Segundo o perito criminal e ex-diretor do Instituto de Criminalística (IC) da Polícia Civil Celso Nenevê, trabalhos como esse servem para respaldar apurações feitas pelas divisões especiais que investigam o tráfico de drogas não apenas na capital da República, mas em todo o país. “Na verdade, essas pesquisas funcionam como uma espécie de mapeamento, que torna possível identificar os locais de produção das drogas. Assim fica mais fácil para a polícia direcionar determinada investigação de combate ao tráfico”, destaca.
Estilhaços
Uma das técnicas que também está sob estudo no IC terá a capacidade de apontar a autoria de crimes de trânsito de forma incontestável, mesmo se o veículo envolvido em um atropelamento, por exemplo, não estiver mais no local do crime. O ponto de partida será o estilhaço de vidro, comum em locais de colisões ou atropelamentos.
“Existe uma técnica muito usada nos EUA e em países europeus que consegue identificar que aquele pequeno estilhaço pertence ao para-brisas de um veículo específico. Cada um deles possui identidade própria, sequências moleculares únicas, como as impressões digitais, que nunca são iguais”, explica Celso Nenevê.
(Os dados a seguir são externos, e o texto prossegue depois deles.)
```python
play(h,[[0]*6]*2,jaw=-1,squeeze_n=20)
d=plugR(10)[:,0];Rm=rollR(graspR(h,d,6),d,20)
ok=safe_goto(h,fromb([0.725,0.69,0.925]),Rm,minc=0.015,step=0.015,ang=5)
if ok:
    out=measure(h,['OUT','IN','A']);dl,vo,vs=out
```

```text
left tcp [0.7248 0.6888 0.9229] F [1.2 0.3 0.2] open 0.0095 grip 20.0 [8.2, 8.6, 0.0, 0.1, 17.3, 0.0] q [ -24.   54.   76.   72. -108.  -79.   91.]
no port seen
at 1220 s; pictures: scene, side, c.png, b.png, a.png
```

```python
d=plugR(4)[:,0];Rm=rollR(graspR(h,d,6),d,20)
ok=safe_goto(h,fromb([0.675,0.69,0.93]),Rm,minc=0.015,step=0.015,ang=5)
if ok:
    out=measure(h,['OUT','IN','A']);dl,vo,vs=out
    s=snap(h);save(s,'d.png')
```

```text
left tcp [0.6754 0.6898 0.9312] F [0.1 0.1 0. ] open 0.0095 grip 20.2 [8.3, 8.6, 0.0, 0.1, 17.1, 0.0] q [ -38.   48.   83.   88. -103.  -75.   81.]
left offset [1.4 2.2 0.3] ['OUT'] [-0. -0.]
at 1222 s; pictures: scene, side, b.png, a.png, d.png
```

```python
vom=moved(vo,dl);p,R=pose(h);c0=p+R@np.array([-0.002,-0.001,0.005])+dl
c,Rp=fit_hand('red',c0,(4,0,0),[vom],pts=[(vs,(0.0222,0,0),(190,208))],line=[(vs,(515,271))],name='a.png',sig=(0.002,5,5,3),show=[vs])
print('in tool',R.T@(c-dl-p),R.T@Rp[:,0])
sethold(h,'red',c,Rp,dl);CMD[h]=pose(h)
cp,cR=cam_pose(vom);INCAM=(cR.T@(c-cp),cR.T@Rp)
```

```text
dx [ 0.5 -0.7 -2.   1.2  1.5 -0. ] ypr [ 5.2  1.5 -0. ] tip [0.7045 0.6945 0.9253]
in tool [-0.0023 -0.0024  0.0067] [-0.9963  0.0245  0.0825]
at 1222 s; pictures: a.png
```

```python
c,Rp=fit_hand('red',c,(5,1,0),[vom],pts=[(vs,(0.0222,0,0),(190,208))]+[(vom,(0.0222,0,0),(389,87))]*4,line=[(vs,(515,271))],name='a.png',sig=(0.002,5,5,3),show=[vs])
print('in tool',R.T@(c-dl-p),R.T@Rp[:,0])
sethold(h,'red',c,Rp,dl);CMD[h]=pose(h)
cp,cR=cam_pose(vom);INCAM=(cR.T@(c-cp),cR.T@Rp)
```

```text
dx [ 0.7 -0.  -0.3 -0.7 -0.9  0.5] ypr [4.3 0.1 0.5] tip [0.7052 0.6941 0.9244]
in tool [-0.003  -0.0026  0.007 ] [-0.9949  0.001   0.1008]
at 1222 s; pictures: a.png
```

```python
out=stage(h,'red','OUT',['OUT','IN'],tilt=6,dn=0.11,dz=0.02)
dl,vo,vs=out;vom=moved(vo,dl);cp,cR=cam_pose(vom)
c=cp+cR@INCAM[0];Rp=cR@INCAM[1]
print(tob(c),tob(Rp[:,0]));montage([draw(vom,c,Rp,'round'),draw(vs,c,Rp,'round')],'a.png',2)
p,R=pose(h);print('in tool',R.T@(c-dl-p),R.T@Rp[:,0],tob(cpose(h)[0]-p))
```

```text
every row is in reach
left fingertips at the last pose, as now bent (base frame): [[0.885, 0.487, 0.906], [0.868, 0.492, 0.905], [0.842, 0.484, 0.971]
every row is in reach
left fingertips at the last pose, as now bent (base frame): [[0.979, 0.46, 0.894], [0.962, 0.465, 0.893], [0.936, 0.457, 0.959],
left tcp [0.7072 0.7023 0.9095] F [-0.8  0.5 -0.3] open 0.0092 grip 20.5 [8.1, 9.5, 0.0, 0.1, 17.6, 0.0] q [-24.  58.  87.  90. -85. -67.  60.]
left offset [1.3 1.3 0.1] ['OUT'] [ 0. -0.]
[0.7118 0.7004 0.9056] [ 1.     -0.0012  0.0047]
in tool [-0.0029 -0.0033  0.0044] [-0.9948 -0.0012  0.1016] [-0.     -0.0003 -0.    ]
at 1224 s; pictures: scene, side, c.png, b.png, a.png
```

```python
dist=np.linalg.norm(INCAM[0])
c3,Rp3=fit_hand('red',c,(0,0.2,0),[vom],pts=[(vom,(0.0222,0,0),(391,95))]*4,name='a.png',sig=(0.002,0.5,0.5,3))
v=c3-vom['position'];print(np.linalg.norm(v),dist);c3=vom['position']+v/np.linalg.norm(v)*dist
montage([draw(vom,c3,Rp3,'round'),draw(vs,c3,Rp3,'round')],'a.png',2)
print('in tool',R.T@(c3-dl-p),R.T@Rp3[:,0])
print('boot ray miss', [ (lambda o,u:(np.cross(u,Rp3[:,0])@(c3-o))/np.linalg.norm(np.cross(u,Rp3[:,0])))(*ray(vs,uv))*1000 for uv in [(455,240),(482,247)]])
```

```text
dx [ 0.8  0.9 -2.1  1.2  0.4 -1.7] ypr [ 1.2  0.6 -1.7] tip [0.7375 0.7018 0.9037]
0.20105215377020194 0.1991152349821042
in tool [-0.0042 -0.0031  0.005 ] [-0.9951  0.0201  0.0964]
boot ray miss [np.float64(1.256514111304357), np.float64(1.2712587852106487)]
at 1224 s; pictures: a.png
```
O equipamento se chama espectro de massa e já chegou a Brasília. Utiliza uma técnica bastante poderosa. “Assim, conseguimos colocar determinado veículo na cena do crime, mesmo que ele tenha fugido ou passado por consertos antes de ser analisado”, comemora.
Defasagem
Apesar de o Departamento de Polícia Técnica do DF ser um dos mais aparelhados do país, os peritos enfrentam, diariamente, uma defasagem no quadro de pessoal. Segundo a Associação dos Peritos Criminais do DF, são feitas, anualmente, 3,4 mil requisições para perícias em cenas de crimes contra a vida. Outros 8 mil procedimentos relacionados a delitos de trânsito e 30 mil envolvendo atos contra o patrimônio.
Segundo o presidente da associação, Bruno Telles, a defasagem no quadro não impede que o trabalho seja feito, mas a escala dos profissionais acaba sobrecarregada. “Seriam necessárias vagas extras, já que os últimos concursos serviram apenas para tapar buracos deixados pelos que se aposentaram. Só no IC, os 41 servidores que entraram em 2012 vieram para substituir 40 que haviam deixado a instituição”, lembra.
A saída, segundo Telles, seria abrir novas vagas e, pelo menos, triplicar o efetivo. “A taxa de criminalidade aumentou muito e, por consequência, o número de acionamentos para as perícias também. O quadro de peritos ficou parado no tempo”, completa.